Project Elevate and Transformation Spending Weigh on Near Term
Project Elevate costs totaled $73 million in Q4, and management signaled that one‑time transformation expenses will extend into 2026 alongside higher ongoing vendor and technology spending. While these outlays are pressuring current margins, they are aimed at improving operational efficiency, upgrading platforms, and supporting long‑term growth in both merchant and banking franchises.

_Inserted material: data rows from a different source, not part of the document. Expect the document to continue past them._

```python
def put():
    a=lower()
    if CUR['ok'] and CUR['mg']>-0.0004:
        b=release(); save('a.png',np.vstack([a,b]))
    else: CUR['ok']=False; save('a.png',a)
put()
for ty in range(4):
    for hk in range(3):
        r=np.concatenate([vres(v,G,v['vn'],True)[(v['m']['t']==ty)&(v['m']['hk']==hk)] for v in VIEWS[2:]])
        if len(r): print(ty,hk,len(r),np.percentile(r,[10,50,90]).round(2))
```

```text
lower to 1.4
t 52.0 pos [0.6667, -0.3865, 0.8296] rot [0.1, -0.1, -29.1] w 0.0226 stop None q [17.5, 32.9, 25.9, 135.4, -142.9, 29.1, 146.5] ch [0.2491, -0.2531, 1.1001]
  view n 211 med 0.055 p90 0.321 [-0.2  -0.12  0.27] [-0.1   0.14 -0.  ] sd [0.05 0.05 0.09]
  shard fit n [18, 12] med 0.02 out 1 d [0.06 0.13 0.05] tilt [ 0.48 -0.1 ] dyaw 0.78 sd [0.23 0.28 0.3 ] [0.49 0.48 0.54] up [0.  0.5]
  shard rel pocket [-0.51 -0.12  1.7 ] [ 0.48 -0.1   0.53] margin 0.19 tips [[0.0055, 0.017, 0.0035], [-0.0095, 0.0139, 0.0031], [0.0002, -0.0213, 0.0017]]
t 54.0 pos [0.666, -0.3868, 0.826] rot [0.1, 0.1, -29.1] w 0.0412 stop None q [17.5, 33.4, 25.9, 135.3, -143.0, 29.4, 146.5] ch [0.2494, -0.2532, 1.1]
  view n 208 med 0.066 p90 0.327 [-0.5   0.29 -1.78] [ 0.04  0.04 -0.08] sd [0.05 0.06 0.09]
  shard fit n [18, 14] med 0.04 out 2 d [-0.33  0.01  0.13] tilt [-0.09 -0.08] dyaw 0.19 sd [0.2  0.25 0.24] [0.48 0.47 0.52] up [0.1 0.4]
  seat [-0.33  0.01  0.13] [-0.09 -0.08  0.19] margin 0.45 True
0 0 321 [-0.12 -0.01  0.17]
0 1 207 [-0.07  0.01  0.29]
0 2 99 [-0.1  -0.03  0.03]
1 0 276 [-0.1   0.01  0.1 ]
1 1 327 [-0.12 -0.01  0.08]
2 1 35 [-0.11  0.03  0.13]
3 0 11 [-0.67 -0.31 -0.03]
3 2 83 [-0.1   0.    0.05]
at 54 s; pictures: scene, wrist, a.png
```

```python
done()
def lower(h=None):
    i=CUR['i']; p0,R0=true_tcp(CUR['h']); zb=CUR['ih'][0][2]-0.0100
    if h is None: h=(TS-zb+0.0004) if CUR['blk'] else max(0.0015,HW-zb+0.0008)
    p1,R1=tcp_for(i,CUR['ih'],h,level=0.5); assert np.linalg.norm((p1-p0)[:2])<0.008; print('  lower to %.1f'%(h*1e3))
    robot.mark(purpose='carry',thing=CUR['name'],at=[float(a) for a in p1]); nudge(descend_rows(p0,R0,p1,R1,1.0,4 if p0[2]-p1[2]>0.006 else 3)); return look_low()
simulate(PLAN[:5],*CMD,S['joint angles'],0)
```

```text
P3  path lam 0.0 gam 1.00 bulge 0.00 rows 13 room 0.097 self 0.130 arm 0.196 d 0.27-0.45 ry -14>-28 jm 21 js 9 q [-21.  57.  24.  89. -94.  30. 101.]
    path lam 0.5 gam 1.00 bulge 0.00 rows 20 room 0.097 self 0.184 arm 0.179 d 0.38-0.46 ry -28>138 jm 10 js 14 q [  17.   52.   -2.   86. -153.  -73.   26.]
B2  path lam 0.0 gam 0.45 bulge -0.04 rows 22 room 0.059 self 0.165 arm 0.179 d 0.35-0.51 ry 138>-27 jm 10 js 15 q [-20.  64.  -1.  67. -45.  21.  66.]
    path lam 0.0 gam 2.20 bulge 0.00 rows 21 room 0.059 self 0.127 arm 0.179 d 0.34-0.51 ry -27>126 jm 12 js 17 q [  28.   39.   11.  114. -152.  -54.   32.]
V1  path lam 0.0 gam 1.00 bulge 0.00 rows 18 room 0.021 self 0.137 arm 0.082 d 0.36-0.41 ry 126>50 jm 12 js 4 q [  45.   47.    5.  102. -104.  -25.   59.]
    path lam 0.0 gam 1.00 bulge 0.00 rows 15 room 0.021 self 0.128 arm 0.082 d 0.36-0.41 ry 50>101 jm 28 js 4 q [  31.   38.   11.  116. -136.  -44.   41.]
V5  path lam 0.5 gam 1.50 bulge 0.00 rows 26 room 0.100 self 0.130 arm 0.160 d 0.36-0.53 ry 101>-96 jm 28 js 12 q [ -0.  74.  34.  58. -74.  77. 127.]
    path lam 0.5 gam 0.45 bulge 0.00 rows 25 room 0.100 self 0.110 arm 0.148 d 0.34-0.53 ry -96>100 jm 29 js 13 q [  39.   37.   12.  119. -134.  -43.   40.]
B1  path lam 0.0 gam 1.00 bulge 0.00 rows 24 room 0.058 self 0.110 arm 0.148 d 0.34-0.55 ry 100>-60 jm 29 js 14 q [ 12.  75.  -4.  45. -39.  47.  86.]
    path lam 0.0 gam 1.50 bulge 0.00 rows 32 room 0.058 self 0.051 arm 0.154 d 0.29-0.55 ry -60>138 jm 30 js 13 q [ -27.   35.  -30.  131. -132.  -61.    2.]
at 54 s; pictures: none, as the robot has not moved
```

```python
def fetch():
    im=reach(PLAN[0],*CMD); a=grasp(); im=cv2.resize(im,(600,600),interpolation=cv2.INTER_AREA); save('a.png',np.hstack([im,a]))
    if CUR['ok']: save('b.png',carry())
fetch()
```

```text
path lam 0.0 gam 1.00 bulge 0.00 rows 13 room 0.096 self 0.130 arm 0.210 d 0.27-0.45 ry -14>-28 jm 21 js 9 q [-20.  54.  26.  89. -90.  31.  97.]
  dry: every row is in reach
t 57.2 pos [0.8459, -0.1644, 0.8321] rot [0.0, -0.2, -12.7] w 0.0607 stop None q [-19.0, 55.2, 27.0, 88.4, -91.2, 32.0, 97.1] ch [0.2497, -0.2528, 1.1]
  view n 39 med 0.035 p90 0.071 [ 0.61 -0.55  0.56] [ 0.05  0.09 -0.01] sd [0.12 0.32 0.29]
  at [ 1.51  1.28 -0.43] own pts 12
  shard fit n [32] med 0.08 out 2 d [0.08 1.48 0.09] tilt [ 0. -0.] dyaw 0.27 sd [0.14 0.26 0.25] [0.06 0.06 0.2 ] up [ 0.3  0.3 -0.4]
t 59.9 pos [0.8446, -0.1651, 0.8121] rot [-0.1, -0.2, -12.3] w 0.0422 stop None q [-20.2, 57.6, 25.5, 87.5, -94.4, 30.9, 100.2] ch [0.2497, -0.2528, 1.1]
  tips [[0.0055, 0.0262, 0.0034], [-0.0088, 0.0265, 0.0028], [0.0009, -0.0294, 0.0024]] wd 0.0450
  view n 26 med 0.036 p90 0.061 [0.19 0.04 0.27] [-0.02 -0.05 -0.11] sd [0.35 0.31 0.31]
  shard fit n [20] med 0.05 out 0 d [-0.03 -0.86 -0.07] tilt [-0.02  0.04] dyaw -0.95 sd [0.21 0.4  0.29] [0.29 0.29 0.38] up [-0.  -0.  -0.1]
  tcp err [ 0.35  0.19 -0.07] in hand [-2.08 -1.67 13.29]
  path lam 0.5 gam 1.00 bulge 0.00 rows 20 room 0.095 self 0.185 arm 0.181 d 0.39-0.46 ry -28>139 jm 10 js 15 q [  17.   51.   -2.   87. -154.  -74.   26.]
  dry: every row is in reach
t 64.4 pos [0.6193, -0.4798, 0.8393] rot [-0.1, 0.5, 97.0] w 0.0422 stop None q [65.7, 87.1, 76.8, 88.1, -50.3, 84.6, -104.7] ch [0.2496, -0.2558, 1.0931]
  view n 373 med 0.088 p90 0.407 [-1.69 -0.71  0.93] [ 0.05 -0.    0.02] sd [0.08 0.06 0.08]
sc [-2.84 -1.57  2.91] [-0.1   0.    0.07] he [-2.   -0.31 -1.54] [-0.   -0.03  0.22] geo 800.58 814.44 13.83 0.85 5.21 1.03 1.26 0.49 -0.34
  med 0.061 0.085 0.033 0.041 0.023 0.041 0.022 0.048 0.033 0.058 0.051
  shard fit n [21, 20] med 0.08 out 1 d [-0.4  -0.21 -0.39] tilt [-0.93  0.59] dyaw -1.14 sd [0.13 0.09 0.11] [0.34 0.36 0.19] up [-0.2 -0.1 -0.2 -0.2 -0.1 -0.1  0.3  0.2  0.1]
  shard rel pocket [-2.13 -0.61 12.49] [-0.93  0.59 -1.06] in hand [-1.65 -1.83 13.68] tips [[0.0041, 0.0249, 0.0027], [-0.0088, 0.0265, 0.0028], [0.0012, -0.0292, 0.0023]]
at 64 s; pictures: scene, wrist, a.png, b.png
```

Clover Headwinds and Sector Softness Temper Q4 Metrics
Clover’s Q4 performance was dampened by fee eliminations that created a six‑point headwind to revenue growth and by gateway conversion effects that reduced reported volume growth from 9% to 6%. November weakness in U.S. restaurant and retail spending further weighed on Clover volumes, leaving quarterly results below management’s expectations despite healthier trends exiting the year.
Organic Growth Stalls as Non‑Core Tailwinds Fade
Total company organic revenue was essentially flat in Q4, down about 40 basis points, contrasting with 3.8% organic growth for the full year and signaling a more challenging demand and pricing backdrop. The company also noted that Argentina and other non‑core areas, including merchant cash advance activity there, are contributing less to growth, removing a prior tailwind as 2026 begins.
Segment Profitability Under Strain Despite Merchant Growth
Merchant Solutions delivered solid revenue growth but saw profitability fall, with Q4 adjusted operating income down 17% to $816 million and margin at 32.1%. For the full year, Merchant Solutions adjusted operating income slipped 2%, reflecting the impact of pricing changes, mix shifts, and investment spending even as processing volumes and Clover revenue continued to rise.
Guidance Signals Modest Growth and Back‑Half Recovery
Fiserv guided to 1% to 3% organic and adjusted revenue growth in 2026, with Merchant Solutions expected to grow in the mid‑single digits and Financial Solutions flat to slightly down. The company forecast full‑year adjusted EPS of $8.00 to $8.30, a roughly 34% operating margin with a second‑half recovery, about 90% free‑cash‑flow conversion, and 10% to 15% Clover GPV growth excluding gateway conversion, positioning Clover revenue for low double‑digit growth in 2026 and 15% to 20% medium‑term expansion.
Fiserv’s earnings call painted a picture of a payments and fintech leader balancing strong, innovation‑led growth in merchant and platform businesses against real near‑term pressure in banking and margins. Investors will be watching closely to see whether Project Elevate, stablecoin and platform investments, and Clover expansion can offset segment‑level headwinds and deliver the back‑half recovery embedded in 2026 guidance.